In cities like Glasgow and Cardiff its common to see marauding feral gangs of adolescents decked in casual sportswear stalking the streets, thriving on the fear and intimidation they inflict on local residents. Like their black counterparts, they usually come from broken homes, have grown up in poverty and have an ‘anti-police’ mentality.

But while these thugs are a blight on civilised society, their behaviour lacks the unhinged violence and nihilistic brutality of black ghetto culture. As Starkey explains, “These areas (white-working class) are characterised by a powerful sense of regional or national identity which cuts across all classes and binds them together”.

And it’s this lack of integration that has left many people feeling as if they are strangers in their own country. The thug lifestyle exhibited by a worryingly growing number of young people is utterly incompatible with the Judea-Christian values which the United Kingdom and the western world, was founded upon.

But as Starkey can attest to, the recognition of these facts will have you called any number of vile names. The left have ignored these uncomfortable truths and successfully steered the debate towards issues like ‘income-inequality’, ‘white privilege’ and other distracting ‘social justice’ causes.

Political correctness has stifled any attempt to have an open an honest discussion about race or national identity, while politicians would rather indulge in shameless ‘virtue-signaling’ than address these serious issues. This results in a collective national denialism where our social problems are conveniently swept under the carpet and left unsolved.

And its the legacy of the reaction to the famous ‘Rivers of Blood’ speech by the British politician Enoch Powell which casts a long and unfortunate shadow over the issue of race. As Starkey justly points out, “The subject has become unmentionable, by whites at any rate. And any breach has been punished by ostracism and worse”.

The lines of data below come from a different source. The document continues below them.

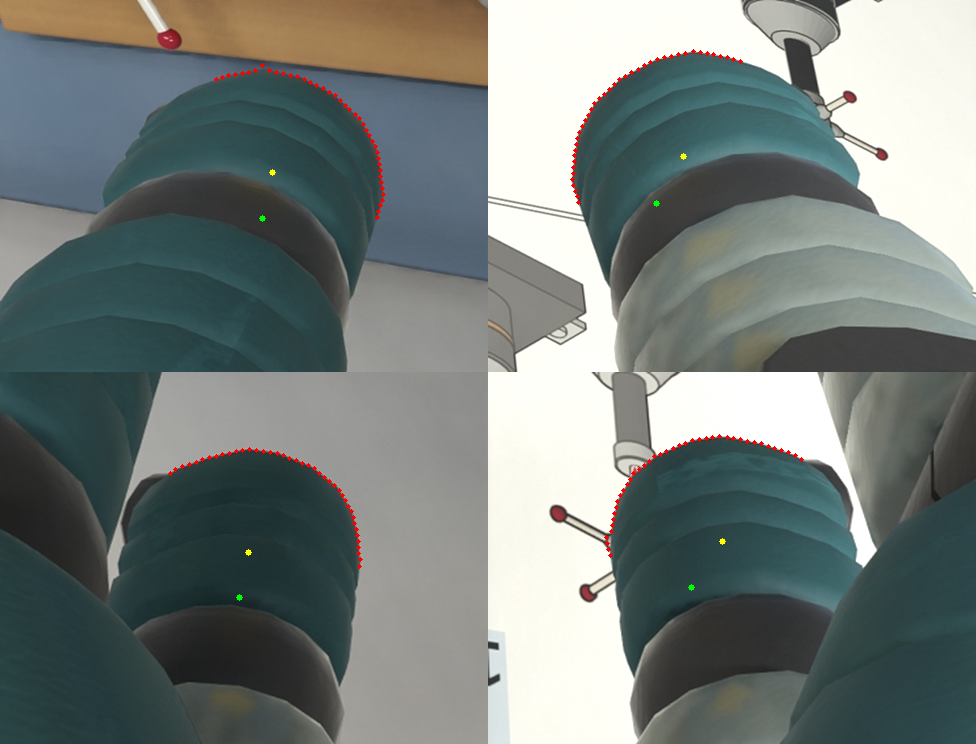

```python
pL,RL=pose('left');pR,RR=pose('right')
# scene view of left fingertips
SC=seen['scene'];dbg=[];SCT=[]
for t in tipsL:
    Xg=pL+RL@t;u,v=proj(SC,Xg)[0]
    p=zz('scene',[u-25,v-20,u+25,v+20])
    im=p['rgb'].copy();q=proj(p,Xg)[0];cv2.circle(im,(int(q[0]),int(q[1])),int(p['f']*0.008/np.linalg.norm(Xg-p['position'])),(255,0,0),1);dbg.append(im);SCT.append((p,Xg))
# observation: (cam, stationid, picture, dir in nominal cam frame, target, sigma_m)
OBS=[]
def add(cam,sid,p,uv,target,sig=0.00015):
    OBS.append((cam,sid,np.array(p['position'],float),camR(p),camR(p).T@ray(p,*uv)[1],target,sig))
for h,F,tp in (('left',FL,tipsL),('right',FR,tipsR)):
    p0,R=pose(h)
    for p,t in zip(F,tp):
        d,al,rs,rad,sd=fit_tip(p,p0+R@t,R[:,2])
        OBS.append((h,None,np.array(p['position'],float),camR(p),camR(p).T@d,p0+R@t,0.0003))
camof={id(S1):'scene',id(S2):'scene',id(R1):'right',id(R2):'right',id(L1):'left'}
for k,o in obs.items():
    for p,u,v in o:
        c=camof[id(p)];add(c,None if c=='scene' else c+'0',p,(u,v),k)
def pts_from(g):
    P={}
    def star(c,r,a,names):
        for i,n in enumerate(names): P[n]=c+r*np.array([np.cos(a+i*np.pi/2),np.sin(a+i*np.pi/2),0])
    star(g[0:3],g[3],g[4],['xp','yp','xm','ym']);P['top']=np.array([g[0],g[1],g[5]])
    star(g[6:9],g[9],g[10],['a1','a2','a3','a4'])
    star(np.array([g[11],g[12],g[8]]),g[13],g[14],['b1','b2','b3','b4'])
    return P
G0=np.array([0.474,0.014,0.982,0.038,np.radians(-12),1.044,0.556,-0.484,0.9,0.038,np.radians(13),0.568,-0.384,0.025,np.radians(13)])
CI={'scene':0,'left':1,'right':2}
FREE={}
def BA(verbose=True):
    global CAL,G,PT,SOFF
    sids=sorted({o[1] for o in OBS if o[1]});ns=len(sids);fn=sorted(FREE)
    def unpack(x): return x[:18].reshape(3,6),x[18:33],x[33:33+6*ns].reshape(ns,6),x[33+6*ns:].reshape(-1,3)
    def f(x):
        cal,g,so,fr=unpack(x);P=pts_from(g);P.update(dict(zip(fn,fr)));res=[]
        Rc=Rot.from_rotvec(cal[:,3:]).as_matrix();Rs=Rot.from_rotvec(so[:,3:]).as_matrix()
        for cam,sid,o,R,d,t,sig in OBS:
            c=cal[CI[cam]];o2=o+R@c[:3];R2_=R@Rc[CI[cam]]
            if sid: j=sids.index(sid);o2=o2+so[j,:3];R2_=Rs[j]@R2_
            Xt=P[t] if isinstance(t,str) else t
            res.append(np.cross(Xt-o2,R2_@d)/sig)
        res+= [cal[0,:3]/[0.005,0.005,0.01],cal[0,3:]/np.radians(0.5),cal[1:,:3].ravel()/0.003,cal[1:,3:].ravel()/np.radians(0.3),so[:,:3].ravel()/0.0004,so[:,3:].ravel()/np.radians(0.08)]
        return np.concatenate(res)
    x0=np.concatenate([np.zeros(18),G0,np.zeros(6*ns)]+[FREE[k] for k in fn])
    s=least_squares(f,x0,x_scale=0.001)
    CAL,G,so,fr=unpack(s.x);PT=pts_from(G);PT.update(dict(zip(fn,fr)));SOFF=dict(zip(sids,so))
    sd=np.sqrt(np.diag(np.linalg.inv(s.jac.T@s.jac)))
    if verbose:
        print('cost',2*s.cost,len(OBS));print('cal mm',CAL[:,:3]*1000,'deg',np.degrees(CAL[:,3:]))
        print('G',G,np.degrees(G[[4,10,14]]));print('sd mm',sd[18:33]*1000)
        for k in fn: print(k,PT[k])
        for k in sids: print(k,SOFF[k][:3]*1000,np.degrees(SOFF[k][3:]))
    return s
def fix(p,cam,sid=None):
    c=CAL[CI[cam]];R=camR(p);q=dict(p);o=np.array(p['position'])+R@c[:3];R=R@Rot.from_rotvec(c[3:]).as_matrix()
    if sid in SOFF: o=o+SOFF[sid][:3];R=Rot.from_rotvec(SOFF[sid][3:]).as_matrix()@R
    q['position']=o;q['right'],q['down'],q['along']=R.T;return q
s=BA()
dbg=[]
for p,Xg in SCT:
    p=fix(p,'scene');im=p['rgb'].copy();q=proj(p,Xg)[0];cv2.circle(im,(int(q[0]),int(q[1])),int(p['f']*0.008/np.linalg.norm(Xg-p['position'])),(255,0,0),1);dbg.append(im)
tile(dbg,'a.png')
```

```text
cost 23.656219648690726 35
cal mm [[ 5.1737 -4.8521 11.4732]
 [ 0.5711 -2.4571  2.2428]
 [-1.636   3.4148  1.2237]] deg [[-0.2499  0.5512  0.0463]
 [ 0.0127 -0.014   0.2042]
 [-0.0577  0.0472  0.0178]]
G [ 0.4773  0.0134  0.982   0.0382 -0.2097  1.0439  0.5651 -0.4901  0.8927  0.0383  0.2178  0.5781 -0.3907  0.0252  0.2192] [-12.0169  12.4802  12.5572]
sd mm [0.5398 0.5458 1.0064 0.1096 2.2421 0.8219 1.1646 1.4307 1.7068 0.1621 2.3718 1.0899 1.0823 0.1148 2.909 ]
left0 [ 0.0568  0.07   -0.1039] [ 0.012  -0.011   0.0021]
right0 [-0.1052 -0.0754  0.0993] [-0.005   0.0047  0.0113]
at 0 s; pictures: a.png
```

And he warns, “But this is only the beginning. The riots are the symptom of a profound rupture in our body politic and sense of national identity. If the rupture is not healed and a sense of common purpose recovered, they will recur – bigger, nastier and more frequently”.

The thousands of youths who tore through England in the aftermath of the police shooting in London had no connection or sense of solidarity to the man who had been killed. It was merely a pretense for thousands of would-be gangsters to indulge in their glamorous fantasy of the ‘thug life’.

And these terrible scenes of looting and violence will be repeated when the next excuse to riot occurs. As will the shameful rationalization from the self-appointed intellectuals who will decry any attempt by the likes of Starkey to try to accurately contextualize this serious issue that lurks ominously under the surface of British society.